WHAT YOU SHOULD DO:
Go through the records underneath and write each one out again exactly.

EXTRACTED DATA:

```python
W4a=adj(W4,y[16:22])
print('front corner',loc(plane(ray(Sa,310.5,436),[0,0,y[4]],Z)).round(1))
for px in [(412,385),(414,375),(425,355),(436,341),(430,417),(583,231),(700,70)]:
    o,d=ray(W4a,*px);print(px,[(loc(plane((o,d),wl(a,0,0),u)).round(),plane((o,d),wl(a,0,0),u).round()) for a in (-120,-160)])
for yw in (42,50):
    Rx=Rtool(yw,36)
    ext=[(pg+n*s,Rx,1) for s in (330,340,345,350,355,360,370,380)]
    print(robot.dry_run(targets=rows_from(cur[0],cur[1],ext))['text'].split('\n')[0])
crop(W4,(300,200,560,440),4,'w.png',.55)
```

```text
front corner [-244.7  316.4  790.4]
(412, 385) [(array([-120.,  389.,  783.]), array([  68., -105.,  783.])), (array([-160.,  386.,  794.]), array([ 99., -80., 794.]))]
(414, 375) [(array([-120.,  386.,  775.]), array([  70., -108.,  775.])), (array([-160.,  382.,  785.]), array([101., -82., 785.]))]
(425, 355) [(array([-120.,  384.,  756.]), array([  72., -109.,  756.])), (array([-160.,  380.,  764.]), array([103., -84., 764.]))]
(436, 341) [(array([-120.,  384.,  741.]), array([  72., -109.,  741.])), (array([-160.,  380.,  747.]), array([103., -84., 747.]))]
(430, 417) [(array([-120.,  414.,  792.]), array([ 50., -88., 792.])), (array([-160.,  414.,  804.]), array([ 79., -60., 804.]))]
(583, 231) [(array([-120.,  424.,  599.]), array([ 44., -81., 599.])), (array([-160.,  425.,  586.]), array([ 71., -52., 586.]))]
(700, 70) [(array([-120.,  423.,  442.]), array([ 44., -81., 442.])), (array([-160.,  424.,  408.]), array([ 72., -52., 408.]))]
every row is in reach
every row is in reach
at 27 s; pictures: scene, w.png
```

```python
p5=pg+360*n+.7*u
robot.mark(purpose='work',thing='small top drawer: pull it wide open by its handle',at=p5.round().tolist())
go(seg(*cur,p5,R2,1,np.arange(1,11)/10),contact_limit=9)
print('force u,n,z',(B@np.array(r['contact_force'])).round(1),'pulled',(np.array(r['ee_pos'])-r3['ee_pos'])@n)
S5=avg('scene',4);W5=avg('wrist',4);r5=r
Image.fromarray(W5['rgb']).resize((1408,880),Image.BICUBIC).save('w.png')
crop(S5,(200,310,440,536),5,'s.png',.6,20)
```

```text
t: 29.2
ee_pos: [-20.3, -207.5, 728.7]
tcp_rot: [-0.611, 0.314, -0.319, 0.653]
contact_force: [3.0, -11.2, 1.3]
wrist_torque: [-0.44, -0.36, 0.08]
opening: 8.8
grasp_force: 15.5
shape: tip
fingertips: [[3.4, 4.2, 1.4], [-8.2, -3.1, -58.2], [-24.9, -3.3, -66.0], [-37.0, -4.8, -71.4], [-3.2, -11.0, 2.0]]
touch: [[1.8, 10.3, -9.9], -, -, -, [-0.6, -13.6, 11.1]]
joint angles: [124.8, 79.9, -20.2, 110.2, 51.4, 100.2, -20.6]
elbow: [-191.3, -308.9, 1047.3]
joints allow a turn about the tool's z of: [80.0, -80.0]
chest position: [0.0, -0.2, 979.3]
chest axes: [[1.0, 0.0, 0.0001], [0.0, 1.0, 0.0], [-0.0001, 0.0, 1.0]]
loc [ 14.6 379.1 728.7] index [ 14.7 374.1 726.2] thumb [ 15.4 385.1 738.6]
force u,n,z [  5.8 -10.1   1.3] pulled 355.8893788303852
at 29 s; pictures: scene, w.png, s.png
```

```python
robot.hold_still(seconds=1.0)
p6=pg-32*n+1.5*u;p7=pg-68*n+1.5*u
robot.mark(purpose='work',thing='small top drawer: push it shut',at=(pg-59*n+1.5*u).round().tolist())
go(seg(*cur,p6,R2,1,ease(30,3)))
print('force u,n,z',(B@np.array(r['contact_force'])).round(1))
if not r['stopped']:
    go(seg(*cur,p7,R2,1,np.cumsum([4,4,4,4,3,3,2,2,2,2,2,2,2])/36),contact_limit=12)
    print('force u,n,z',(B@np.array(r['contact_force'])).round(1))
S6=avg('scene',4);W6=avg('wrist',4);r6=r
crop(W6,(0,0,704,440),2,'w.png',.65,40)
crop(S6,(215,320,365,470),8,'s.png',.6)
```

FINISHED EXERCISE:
```python
W4a=adj(W4,y[16:22])
print('front corner',loc(plane(ray(Sa,310.5,436),[0,0,y[4]],Z)).round(1))
for px in [(412,385),(414,375),(425,355),(436,341),(430,417),(583,231),(700,70)]:
    o,d=ray(W4a,*px);print(px,[(loc(plane((o,d),wl(a,0,0),u)).round(),plane((o,d),wl(a,0,0),u).round()) for a in (-120,-160)])
for yw in (42,50):
    Rx=Rtool(yw,36)
    ext=[(pg+n*s,Rx,1) for s in (330,340,345,350,355,360,370,380)]
    print(robot.dry_run(targets=rows_from(cur[0],cur[1],ext))['text'].split('\n')[0])
crop(W4,(300,200,560,440),4,'w.png',.55)
```

```text
front corner [-244.7  316.4  790.4]
(412, 385) [(array([-120.,  389.,  783.]), array([  68., -105.,  783.])), (array([-160.,  386.,  794.]), array([ 99., -80., 794.]))]
(414, 375) [(array([-120.,  386.,  775.]), array([  70., -108.,  775.])), (array([-160.,  382.,  785.]), array([101., -82., 785.]))]
(425, 355) [(array([-120.,  384.,  756.]), array([  72., -109.,  756.])), (array([-160.,  380.,  764.]), array([103., -84., 764.]))]
(436, 341) [(array([-120.,  384.,  741.]), array([  72., -109.,  741.])), (array([-160.,  380.,  747.]), array([103., -84., 747.]))]
(430, 417) [(array([-120.,  414.,  792.]), array([ 50., -88., 792.])), (array([-160.,  414.,  804.]), array([ 79., -60., 804.]))]
(583, 231) [(array([-120.,  424.,  599.]), array([ 44., -81., 599.])), (array([-160.,  425.,  586.]), array([ 71., -52., 586.]))]
(700, 70) [(array([-120.,  423.,  442.]), array([ 44., -81., 442.])), (array([-160.,  424.,  408.]), array([ 72., -52., 408.]))]
every row is in reach
every row is in reach
at 27 s; pictures: scene, w.png
```

```python
p5=pg+360*n+.7*u
robot.mark(purpose='work',thing='small top drawer: pull it wide open by its handle',at=p5.round().tolist())
go(seg(*cur,p5,R2,1,np.arange(1,11)/10),contact_limit=9)
print('force u,n,z',(B@np.array(r['contact_force'])).round(1),'pulled',(np.array(r['ee_pos'])-r3['ee_pos'])@n)
S5=avg('scene',4);W5=avg('wrist',4);r5=r
Image.fromarray(W5['rgb']).resize((1408,880),Image.BICUBIC).save('w.png')
crop(S5,(200,310,440,536),5,'s.png',.6,20)
```

```text
t: 29.2
ee_pos: [-20.3, -207.5, 728.7]
tcp_rot: [-0.611, 0.314, -0.319, 0.653]
contact_force: [3.0, -11.2, 1.3]
wrist_torque: [-0.44, -0.36, 0.08]
opening: 8.8
grasp_force: 15.5
shape: tip
fingertips: [[3.4, 4.2, 1.4], [-8.2, -3.1, -58.2], [-24.9, -3.3, -66.0], [-37.0, -4.8, -71.4], [-3.2, -11.0, 2.0]]
touch: [[1.8, 10.3, -9.9], -, -, -, [-0.6, -13.6, 11.1]]
joint angles: [124.8, 79.9, -20.2, 110.2, 51.4, 100.2, -20.6]
elbow: [-191.3, -308.9, 1047.3]
joints allow a turn about the tool's z of: [80.0, -80.0]
chest position: [0.0, -0.2, 979.3]
chest axes: [[1.0, 0.0, 0.0001], [0.0, 1.0, 0.0], [-0.0001, 0.0, 1.0]]
loc [ 14.6 379.1 728.7] index [ 14.7 374.1 726.2] thumb [ 15.4 385.1 738.6]
force u,n,z [  5.8 -10.1   1.3] pulled 355.8893788303852
at 29 s; pictures: scene, w.png, s.png
```

```python
robot.hold_still(seconds=1.0)
p6=pg-32*n+1.5*u;p7=pg-68*n+1.5*u
robot.mark(purpose='work',thing='small top drawer: push it shut',at=(pg-59*n+1.5*u).round().tolist())
go(seg(*cur,p6,R2,1,ease(30,3)))
print('force u,n,z',(B@np.array(r['contact_force'])).round(1))
if not r['stopped']:
    go(seg(*cur,p7,R2,1,np.cumsum([4,4,4,4,3,3,2,2,2,2,2,2,2])/36),contact_limit=12)
    print('force u,n,z',(B@np.array(r['contact_force'])).round(1))
S6=avg('scene',4);W6=avg('wrist',4);r6=r
crop(W6,(0,0,704,440),2,'w.png',.65,40)
crop(S6,(215,320,365,470),8,'s.png',.6)
```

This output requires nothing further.